The 2026–27 Segunda Federación season will be the sixth for the Segunda Federación, the fourth highest level in the Spanish football league system. Ninety teams will participate, divided into five groups of eighteen clubs each based on geographical proximity. In each group, the champions automatically promoted to Primera Federación, and the second to fifth placers will play promotion play-offs. The last five teams in each group will be relegated to the Tercera Federación; in addition, the four worst teams classified 13th in their group will play play-offs to define the last two relegation places.
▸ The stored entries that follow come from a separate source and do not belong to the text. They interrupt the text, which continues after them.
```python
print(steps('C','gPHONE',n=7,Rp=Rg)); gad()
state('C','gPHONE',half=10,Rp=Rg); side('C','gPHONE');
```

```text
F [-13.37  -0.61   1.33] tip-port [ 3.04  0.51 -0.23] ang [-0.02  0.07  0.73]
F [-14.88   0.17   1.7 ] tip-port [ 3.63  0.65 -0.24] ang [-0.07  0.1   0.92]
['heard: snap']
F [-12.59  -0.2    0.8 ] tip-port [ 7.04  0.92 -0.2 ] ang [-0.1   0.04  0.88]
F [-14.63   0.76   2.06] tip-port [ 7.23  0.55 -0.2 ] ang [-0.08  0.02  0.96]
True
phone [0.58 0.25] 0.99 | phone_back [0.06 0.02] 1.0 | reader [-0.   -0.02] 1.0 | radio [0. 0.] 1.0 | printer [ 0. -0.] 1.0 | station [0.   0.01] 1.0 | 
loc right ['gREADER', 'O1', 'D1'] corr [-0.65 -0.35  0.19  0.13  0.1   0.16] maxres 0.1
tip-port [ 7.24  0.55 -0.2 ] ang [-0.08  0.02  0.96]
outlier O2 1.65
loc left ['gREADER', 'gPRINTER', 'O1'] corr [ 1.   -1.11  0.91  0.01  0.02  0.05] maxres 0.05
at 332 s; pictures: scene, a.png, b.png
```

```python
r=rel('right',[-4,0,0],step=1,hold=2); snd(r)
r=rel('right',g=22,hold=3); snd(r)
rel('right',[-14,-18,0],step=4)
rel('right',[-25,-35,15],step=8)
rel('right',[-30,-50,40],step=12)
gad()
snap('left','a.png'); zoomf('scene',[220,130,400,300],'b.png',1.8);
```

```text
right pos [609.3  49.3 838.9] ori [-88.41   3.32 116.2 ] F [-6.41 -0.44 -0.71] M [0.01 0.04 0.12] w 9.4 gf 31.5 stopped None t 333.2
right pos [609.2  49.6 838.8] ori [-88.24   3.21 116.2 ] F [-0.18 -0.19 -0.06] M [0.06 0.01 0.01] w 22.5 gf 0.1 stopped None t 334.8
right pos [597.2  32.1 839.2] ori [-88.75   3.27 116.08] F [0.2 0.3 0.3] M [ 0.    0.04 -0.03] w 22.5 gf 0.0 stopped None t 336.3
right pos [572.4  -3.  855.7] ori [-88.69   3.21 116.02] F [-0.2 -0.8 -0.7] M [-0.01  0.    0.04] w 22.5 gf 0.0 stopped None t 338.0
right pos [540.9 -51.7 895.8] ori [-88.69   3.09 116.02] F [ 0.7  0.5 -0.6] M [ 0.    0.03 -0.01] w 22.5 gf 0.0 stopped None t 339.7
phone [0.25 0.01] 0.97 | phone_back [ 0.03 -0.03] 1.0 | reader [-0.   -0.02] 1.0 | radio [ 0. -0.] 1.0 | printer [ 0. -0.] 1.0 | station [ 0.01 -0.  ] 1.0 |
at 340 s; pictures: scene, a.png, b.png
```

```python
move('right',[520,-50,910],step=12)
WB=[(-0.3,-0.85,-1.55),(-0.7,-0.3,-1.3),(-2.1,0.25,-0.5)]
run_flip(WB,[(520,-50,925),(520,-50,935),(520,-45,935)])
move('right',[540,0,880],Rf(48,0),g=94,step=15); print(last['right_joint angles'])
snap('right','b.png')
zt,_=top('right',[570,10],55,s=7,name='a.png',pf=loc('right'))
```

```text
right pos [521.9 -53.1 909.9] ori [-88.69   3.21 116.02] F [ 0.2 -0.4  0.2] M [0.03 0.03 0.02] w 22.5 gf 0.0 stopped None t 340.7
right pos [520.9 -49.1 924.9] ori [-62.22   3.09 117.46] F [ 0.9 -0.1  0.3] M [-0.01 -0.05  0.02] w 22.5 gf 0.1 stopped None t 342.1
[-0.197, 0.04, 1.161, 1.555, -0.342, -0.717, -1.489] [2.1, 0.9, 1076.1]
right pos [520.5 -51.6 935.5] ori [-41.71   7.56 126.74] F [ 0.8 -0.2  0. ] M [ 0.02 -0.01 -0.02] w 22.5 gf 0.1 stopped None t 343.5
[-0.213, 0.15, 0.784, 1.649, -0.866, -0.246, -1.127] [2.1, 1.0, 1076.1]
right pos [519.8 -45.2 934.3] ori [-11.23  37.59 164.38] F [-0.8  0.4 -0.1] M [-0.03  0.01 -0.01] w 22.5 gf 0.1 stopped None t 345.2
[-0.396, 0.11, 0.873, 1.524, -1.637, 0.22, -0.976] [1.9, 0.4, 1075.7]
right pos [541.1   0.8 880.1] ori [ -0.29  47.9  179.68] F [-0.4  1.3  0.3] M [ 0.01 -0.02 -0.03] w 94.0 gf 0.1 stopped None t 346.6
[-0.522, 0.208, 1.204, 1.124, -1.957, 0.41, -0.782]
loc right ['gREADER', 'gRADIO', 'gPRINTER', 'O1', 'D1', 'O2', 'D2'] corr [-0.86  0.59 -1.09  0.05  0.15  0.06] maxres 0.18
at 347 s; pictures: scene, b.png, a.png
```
==Overview before the season==
A total of 90 teams will join the league: ten relegated from the 2025–26 Primera Federación, 53 retained from the 2025–26 Segunda Federación and 27 promoted from the 2025–26 Tercera Federación. Groups were defined on 24 June 2026.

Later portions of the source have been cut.